Selon nos sources, bien avant la manifestation, les policiers ont appelé les organisateurs pour se rassurer que les manifestants ne sont pas des casseurs comme leur a signifié les autorités consulaires et diplomatiques du Cameroun à Bruxelles. Ce à quoi les organisateurs ont répondu " Nous n'avons jamais cassé quoi que ce soit à l'ambassade du Cameroun à Bruxelles "  Aux dires de l’un de ses organisateurs,
« les Camerounais de l’étranger tout comme de l'intérieure sont contre la dégradation du systême sanitaire au Cameroun. ».
Les manifestants dénonçaient  également le système de corruption, de népotisme et de clientélisme en vogue dans le secteur hospitalier camerounais. Pour  M. Enoh Meyomesse, écrivain, historien camerounais, venu  spécialement  de l’Allemagne pour cette activité
« La manifestation de Bruxelles, n’est  pas une manifestation pour soutenir qui que ce soit, c’est une manifestation pour dire aux autorités camerounaises que ça suffit »
Tour à tour devant les micros des médias présents, les manifestants ont expliqué les raisons de leur manifestation. Des touristes et autres curieux, malgré le vent violent n’ont pas hésité de faire quelques photos et de s'enquérir de la situation avant de continuer leur chemin. Cette manifestation s’est terminée à 16h 45 par des discours et la remise à la police d'un dossier de presse, rédigé par les organisateurs.

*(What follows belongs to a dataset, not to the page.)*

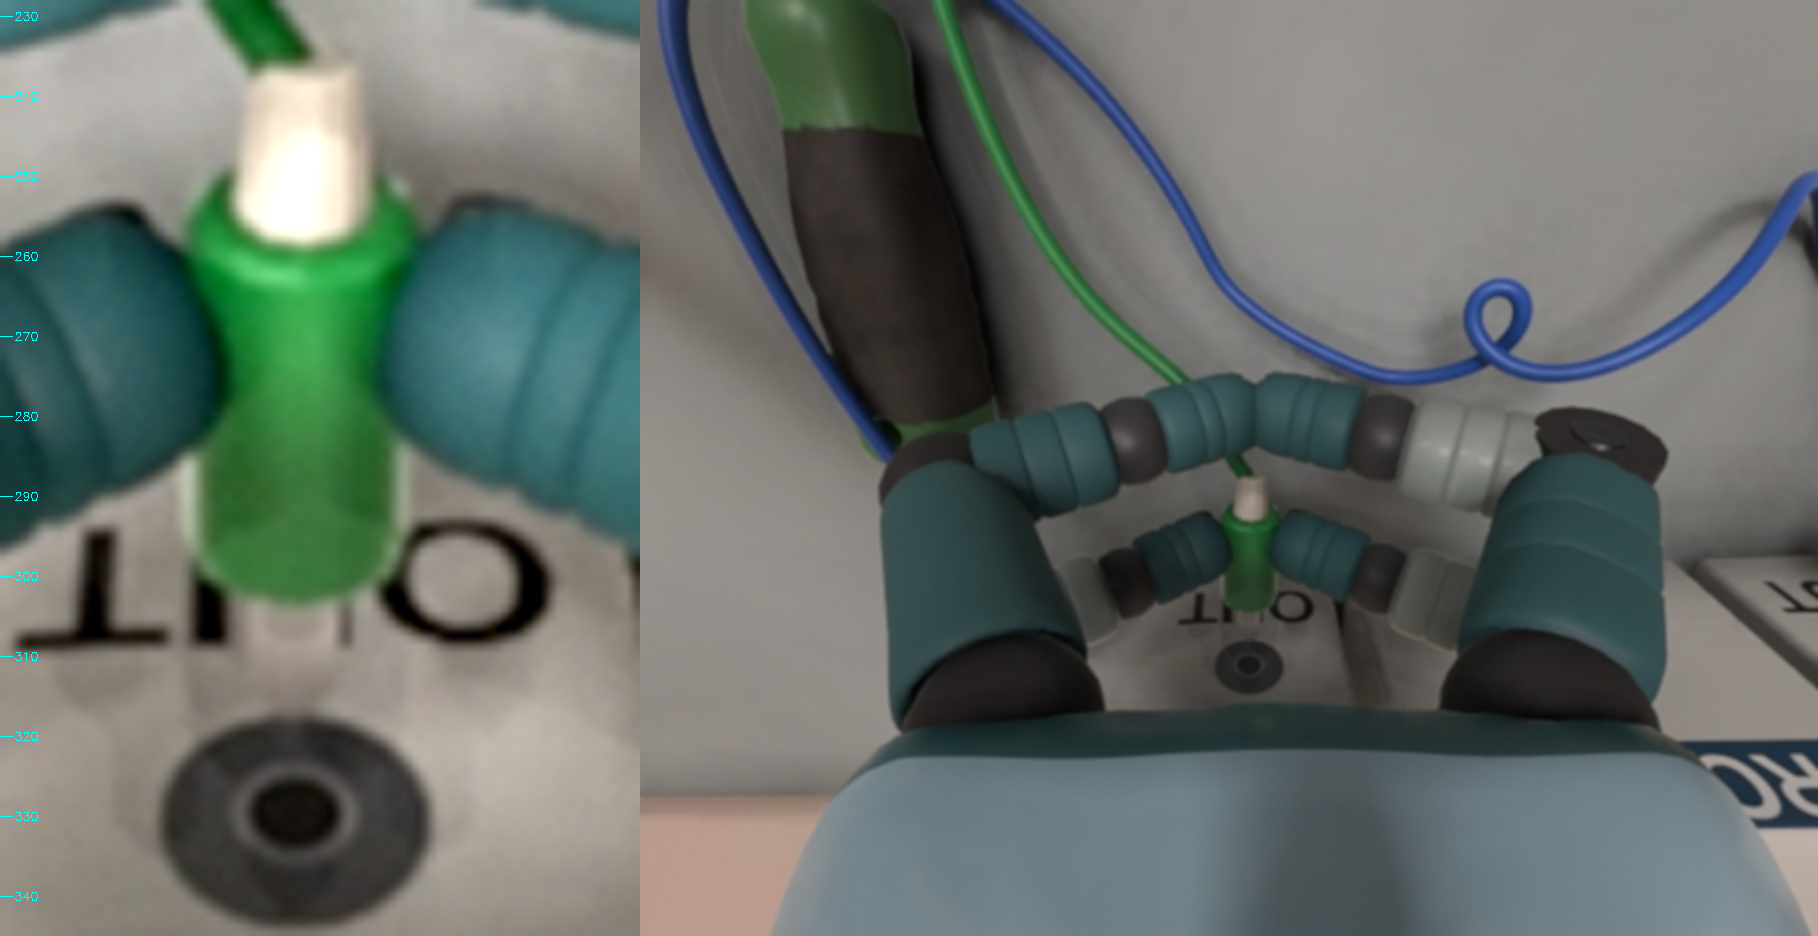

Ce document en lui même explique les raisons de la " dégradation du système sanitaire camerounais" et des « Manquements divers de la part des autorités camerounaises » Les manifestants, ont pris l’engagement de se tenir aux cotés du peuple camerounais pour réclamer leurs droits les plus élémentaires. Ils ont convenu de la prochaine étape de cette manifestation qui aura lieu incessamment.

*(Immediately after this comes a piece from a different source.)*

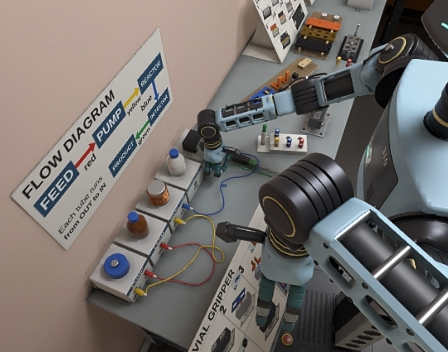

Pour rappel, Dame, Koumateke Monique, 31 ans,conduite le samedi 12 mars 2016 à l'hôpital Laquintinie de Douala pour accoucher, arrive ayant déjà perdu connaissance. Elle n’est ni admise à l’hôpital, ni prise en charge, malgré son état critique. Finalement, un médecin vient constater son décès. Dépassé par cet abandon de la part des autorités sanitaires, l'époux de la décédée dépose le corps devant l’hôpital.

La sœur de la dame, dans le souci de sauver les enfants (des jumeaux), procède à une opération à la lame de rasoir et sort les enfants du ventre de la dame. Elle en sort, sous les cris des badauds agglutinés autour d’elle, un premier bébé. Elle le retourne entre ses mains. Il n’est plus vivant. Elle extrait du ventre, dont les intestins pendent, un second enfant. Un de ses petits pieds bouge. Elle essaie de le sauver. En vain. L’enfant finit par mourir. La scène se déroule à l’entrée de la maternité de l’hôpital Laquintinie, à Douala.

La famille de la victime, Monique Koumate, a témoigné dans la presse locale et expliqué que la femme était vivante à son arrivée aux urgences. Celle-ci n’aurait pas été prise en charge, faute de pouvoir payer la totalité des frais d’hospitalisation. La famille dit avoir supplié le personnel médical, en vain. Mais la version des autorités diffère : pour le ministre de la Santé, la femme enceinte était déjà morte à son arrivée à l’hôpital.

Depuis lors, des manifestations s'organisent à travers le Cameroun et même l'étranger pour condamner ces manquements de la part des autorités camerounaises.